In the data centre, older air-cooling technologies are already struggling to deal with the high energy demands of AI, and customers are turning to liquid cooling to minimise energy consumption. By efficiently transferring the heat generated by generative AI into water, customers can save up to 30-40% on electricity. Data centres driven by green energy sources will be key to reducing AI’s carbon footprint. ‘As a service’ approaches to AI technology can also help to minimise waste and ensure that organisations are using the newest, most sustainable hardware, without up-front capital outlay.
AI for good
There is a trade-off around AI and its energy demands that needs to be discussed. Some are using AI for the benefit of humankind, by improving medicine or tackling climate change, for example, while others are using it to generate entertainment. This raises questions around whether we should view those different energy demands differently.

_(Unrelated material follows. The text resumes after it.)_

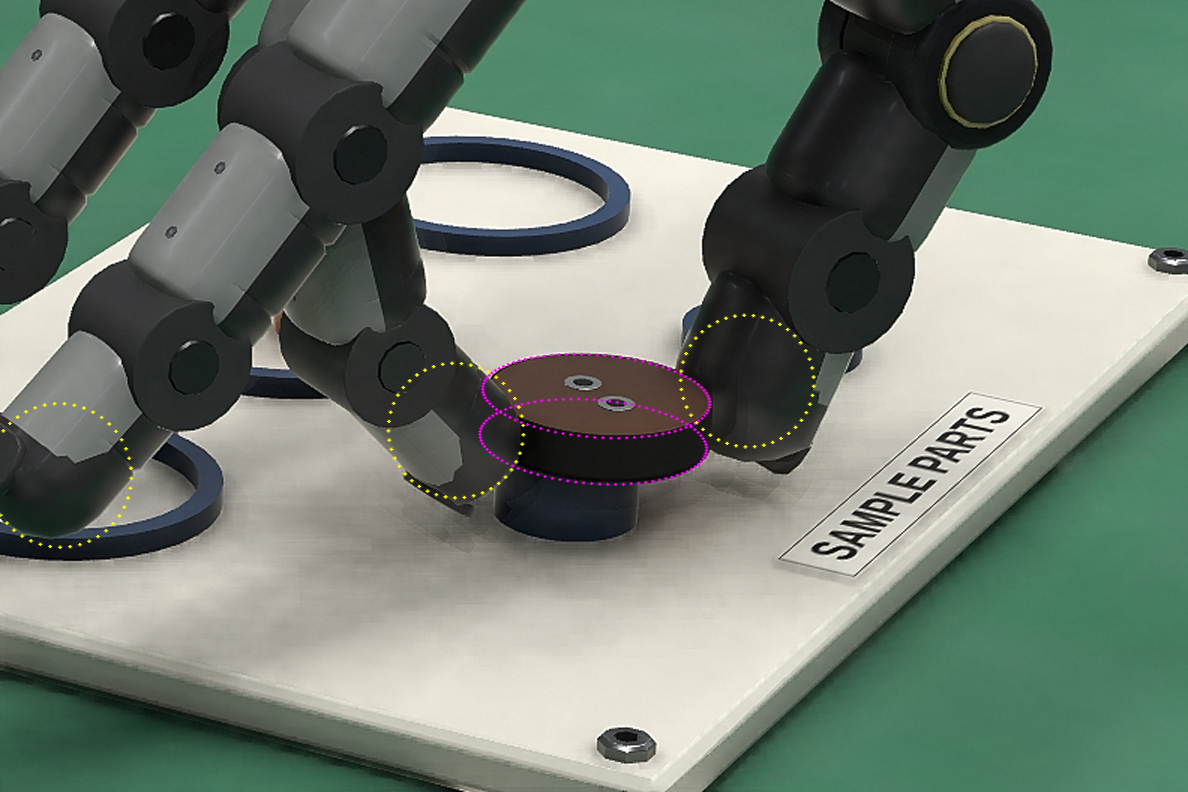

It is certain that AI has enormous potential to do good, already having an impact in many areas. There are dozens of examples of how AI holds the potential to mitigate the impacts of climate change, with the UN pointing out that it is not only helping to better forecast and understand extreme weather, but also offering direct help to communities impacted by this.
In addition, AI can offer new understanding of the world around us, which could in turn help to curb greenhouse gas emissions. In smart cities, it has enormous potential to minimise emissions by saving minutes or hours of heating and air conditioning at city scale, by learning people’s habits and turning heating or air con down gradually in the hour before they leave their homes. The technology can also regulate traffic across a city, so that vehicles drive efficiently and traffic jams are prevented. Norwegian start-up Oceanbox.io is harnessing predictive AI on its mission to understand the depths of the ocean, forecasting the movement of currents which can help to combat the spread of pollution and help vessels to reduce their petrol use.
AI could also revolutionise medicine, accelerating the analysis of the human genome and potentially ushering in a new era of precision healthcare, where treatments are tailored to individual DNA. Tools such as GOAST: Genomics Optimization and Scalability Tool are speeding up genetic analysis to the point where personalised medicine could work at the population scale. With specially-tuned hardware and optimised workflows supported by AI, GOAST can process a human genome at a throughput rate of just 24 minutes, a task that used to take up to 150 hours.
AI’s contribution to a Net Zero world
There is no question that AI uses a lot of power, but we can tackle this step by step – by using warm water cooling instead of air cooling, harnessing sustainable energy sources to drive data centres, and through innovations in chip and computer design.
In so many ways, AI also can also offer positives for humanity and become a powerful force to drive the world toward the UN’s Sustainable Development Goals. It can help to understand and combat climate change, reduce inequality, and preserve our oceans and forests. Used responsibly, AI can go hand in hand with sustainable objectives. As the world comes together to drive towards net zero, AI will increasingly play an important part.